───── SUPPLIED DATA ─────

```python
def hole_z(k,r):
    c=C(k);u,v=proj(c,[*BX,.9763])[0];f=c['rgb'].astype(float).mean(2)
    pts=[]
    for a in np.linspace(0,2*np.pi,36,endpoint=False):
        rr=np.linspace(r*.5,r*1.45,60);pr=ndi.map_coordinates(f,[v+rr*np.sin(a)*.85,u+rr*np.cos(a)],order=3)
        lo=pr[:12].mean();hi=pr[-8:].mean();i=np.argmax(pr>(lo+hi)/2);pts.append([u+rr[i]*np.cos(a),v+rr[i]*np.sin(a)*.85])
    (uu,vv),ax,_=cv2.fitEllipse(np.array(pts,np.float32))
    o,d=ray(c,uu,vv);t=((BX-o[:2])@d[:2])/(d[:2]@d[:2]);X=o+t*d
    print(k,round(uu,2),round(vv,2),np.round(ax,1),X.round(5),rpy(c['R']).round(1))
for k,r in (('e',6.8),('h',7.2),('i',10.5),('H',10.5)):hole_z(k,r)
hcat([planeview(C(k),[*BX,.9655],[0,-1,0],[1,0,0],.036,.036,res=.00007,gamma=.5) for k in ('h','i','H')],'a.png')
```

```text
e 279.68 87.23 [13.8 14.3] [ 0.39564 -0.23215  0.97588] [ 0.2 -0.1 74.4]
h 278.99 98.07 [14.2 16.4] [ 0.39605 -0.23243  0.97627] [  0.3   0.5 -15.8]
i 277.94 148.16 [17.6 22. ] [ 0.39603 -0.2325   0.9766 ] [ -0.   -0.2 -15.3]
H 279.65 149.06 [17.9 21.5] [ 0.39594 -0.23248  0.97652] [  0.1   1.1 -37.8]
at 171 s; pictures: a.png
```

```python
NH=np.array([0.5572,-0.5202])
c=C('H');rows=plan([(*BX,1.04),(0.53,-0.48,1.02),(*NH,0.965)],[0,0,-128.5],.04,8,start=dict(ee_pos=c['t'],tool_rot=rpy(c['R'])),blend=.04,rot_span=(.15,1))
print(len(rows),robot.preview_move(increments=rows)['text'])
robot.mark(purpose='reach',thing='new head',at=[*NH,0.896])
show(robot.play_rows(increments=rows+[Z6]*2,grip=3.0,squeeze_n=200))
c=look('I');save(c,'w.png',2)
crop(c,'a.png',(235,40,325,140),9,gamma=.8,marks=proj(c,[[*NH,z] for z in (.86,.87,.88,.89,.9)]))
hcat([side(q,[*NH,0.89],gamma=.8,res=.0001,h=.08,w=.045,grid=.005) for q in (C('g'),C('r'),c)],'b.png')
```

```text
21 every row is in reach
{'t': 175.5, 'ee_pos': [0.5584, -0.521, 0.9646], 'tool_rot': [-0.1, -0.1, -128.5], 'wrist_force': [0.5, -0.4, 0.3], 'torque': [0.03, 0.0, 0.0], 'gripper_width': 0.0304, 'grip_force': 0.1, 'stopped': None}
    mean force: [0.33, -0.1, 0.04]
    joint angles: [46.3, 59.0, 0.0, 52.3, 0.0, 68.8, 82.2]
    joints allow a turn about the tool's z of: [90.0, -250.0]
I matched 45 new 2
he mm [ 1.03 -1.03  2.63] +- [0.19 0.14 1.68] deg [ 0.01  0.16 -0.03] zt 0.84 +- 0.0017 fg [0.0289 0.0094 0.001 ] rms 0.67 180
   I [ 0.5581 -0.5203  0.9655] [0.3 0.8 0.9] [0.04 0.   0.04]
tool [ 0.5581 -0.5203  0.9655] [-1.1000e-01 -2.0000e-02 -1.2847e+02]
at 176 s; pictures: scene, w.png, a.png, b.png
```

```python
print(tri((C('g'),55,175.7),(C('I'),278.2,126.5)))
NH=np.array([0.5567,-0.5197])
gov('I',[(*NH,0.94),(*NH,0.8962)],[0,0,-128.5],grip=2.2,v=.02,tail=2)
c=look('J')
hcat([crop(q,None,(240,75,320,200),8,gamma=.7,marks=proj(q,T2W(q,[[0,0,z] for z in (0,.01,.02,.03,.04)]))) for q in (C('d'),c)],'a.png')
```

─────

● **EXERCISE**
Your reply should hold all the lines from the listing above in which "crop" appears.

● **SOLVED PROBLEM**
crop(c,'a.png',(235,40,325,140),9,gamma=.8,marks=proj(c,[[*NH,z] for z in (.86,.87,.88,.89,.9)]))
hcat([crop(q,None,(240,75,320,200),8,gamma=.7,marks=proj(q,T2W(q,[[0,0,z] for z in (0,.01,.02,.03,.04)]))) for q in (C('d'),c)],'a.png')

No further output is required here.